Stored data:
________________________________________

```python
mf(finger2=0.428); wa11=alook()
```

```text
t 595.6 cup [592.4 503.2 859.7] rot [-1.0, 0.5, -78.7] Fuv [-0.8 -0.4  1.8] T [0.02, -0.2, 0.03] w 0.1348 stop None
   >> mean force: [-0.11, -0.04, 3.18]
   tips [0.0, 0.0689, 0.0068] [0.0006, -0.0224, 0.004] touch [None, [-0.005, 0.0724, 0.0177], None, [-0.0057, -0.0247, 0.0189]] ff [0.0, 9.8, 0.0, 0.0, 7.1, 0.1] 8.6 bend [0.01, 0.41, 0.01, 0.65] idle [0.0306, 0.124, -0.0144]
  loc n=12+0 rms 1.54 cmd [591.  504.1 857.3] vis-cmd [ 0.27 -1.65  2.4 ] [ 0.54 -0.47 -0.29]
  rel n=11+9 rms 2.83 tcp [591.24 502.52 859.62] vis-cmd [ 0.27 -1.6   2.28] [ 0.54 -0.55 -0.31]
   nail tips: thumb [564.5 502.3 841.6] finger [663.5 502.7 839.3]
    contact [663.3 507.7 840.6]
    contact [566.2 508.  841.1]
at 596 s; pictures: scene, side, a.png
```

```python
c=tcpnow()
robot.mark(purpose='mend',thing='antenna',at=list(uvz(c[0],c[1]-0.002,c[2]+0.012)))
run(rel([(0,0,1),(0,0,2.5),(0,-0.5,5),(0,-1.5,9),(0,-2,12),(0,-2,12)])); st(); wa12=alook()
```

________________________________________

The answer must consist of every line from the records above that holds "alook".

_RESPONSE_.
mf(finger2=0.428); wa11=alook()
run(rel([(0,0,1),(0,0,2.5),(0,-0.5,5),(0,-1.5,9),(0,-2,12),(0,-2,12)])); st(); wa12=alook()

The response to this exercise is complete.